But without, these ideas change. When I caught the first glimpse of
the street of Halle,--that old city with its shops, its gateways filled
with merchandise, its old peaked roofs, its heavy wagons laden with
bales, in a word, all its busy commercial life,--I was struck with
wonder; I had never seen anything like it, and I said to myself:
"This is indeed a mercantile city, such as they talk of--full of
industrious people trying to make a living, or competence, or wealth;
where every one seeks to rise, not to the injury of others, but by
working--contriving night and day how to make his family prosperous; so
that all profit by inventions and discoveries. Here is the happiness
of peace in the midst of a fearful war!"
But the poor wounded, wandering about with their arms in slings, or
perhaps dragging a leg after them as they limped on crutches, were sad
sights to see.
I walked dreamily through the streets, led by Zimmer, who recognized
every corner, and kept repeating:
"There--there is the church of Saint Nicholas; that large building is
the university: that on yonder is the _Hotel de Ville_."

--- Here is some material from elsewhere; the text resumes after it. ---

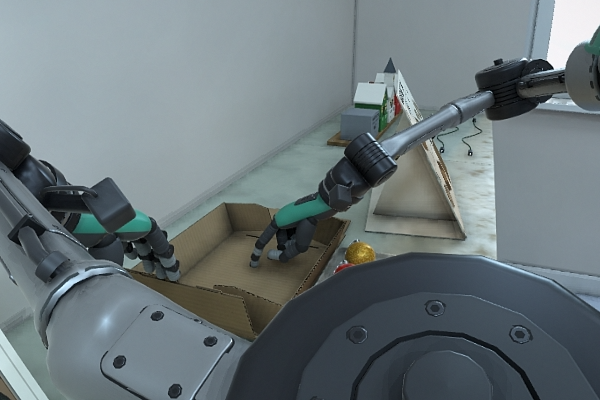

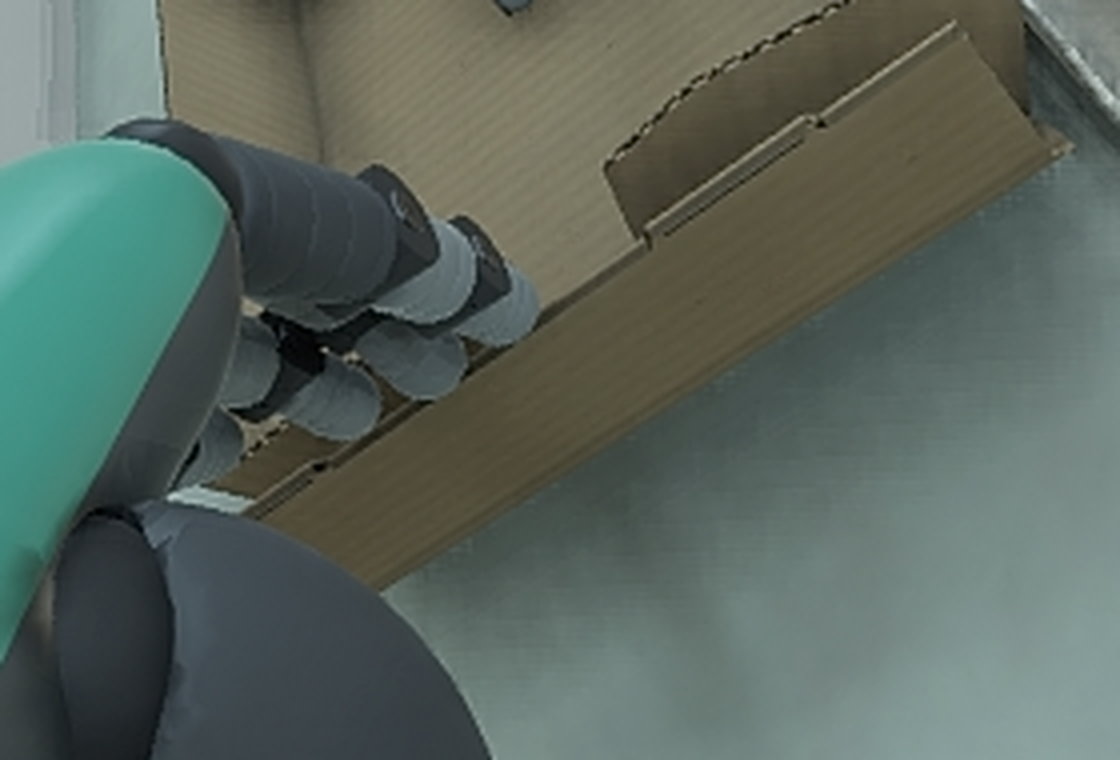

He seemed to remember every stone, having been there in 1807, before
the battle of Friedland, and continued:
"We are the same here as if we were in Metz, or Strasbourg, or any
other city in France. The people wish us well. After the campaign of
1806, they used to do all they could for us. The citizens would take
three or four of us at a time to dinner with them. They even gave us
balls and called us the heroes of Jena. Go where we would they
everywhere received us as benefactors of the country. We named their
elector King of Saxony, and gave him a good slice of Poland."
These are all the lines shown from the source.